The government first raised the possibility of revising the current mining code, which in itself is a piece of legislation from 1967 that has been amended as the years have passed, back in 2009.
Then the country was starting to surf on the waves of a commodities boom. Vale, which can be read as Brazilian iron ore producers in this context, was making money hand over fist, supplying China with massive amounts of iron ore and setting the foundations for a number of huge projects, which would satisfy what appeared to be an enormous, unquenchable appetite for the steel raw material.
Four years later a bill of law was tabled. At this point, iron ore prices were still close to their recent highs and the increased tax burdens the new code was asking for were unwanted, but potentially workable.
Unfortunately – some may read fortunately –, as has been seen throughout the Brazilian legislative space in the past few years, the ruling party deliberated over this code amid some resistance from the miners. Then, with an upcoming election in 2014, talk of making the bill law, was put on the back burner.
This continual pondering does nothing for an investment community intending to put money into long-term assets, which have tens of years of life in them.
"Having a bill of law pending for two years creates a scenario that raises legal insecurity, especially for mining projects, which are long term investments," Pedro Garcia, partner at Rio-based law firm Veirano, told Mining Journal. "Investors need security on what the rules are."
These thoughts were echoed by Pieter Van Dijk, head of mining, Brazil, for accounting firm KPMG.
"Failure to approve a new regulatory framework has created a lot of uncertainty in the mining industry and has greatly discouraged investments in prospection and development. It has also had an impact on mergers and acquisitions, because many questions remain unanswered," he told Mining Journal.
There has been lots of recent talk about an updated code being readied though.

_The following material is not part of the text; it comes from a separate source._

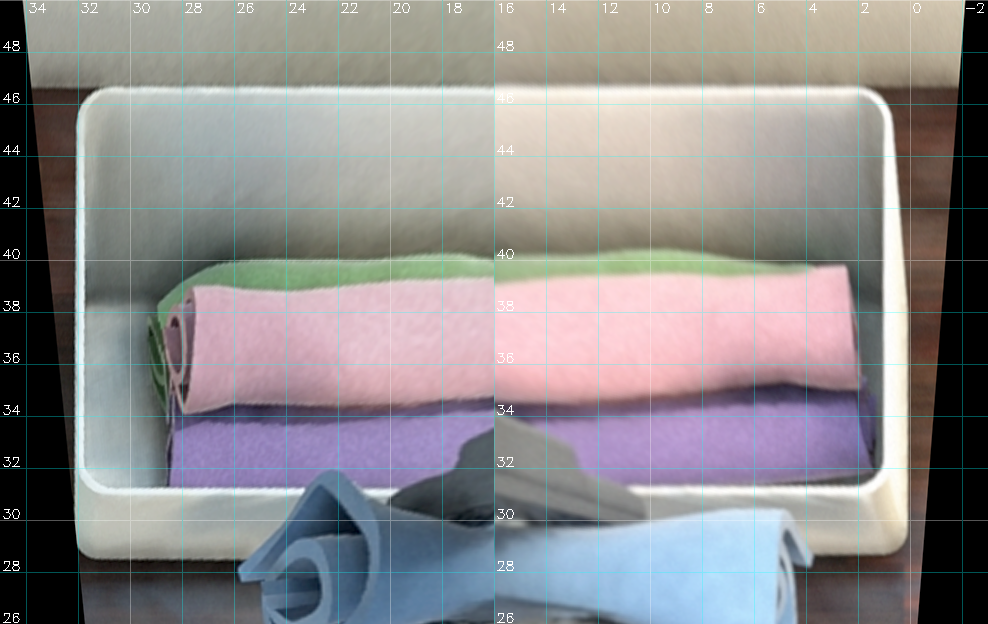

Garcia, who is representing the interests of some mining associations in talks over a revised mining code, said a special commission has recently been formed within Brazil's congress to move the new code through the state system.
A meeting of the commission to give the first parliamentary sign off – it would need several approvals at governmental and parliamentary-level before coming into law – was supposed to take place in May, however for some unknown reason this never occurred.
In June, Garcia said the president of the commission had recently been giving guidance that the code would pass the "first gate" of government in two months' time.
If the commission president's word can be taken as red, the law could start moving through congress before getting final sign off.
Even with this guide, it is hard to gauge exactly how much time the full process could take.
"It will depend on the political interest. Given the labour party is in quite bad shape in terms of public confidence and surveys, if they feel the mining code would be a good [political] move, it could move fast, in say six to eight months.
"But, if it is more of a macroeconomic measure that would not affect public confidence in Brazil as much it could be at least 12-18 months," he said.
This is where the recent Petrobras scandal may actually help the mining sector's push for new reforms.
Yes, it will lead to foreign companies carrying out further due diligence on any Brazilian investments they have, or are intending to make – which will increase expenditure and therefore the barriers to entry –, but the seeming failure to effectively regulate the oil & gas sector could mean the government moves to tighten up the whole resource sector, which includes mining.
"If they [the government] feel the mining code could be regarded by the industry and, even internationally, as a good measure that would boost the economy and shift the focus on the country from the scandals being talked of now to an improved mining sector, I think they would do it," Garcia said.
What to expect
When the new mining code does eventually arrive, it could be quite different to the bill bought to parliament back in 2013.
Van Dijk said: "The new mining code was prepared way back in 2011-12 when commodity prices were very different from the prices of today. You had companies, especially Vale, being extremely profitable, and everyone was very optimistic and buoyant.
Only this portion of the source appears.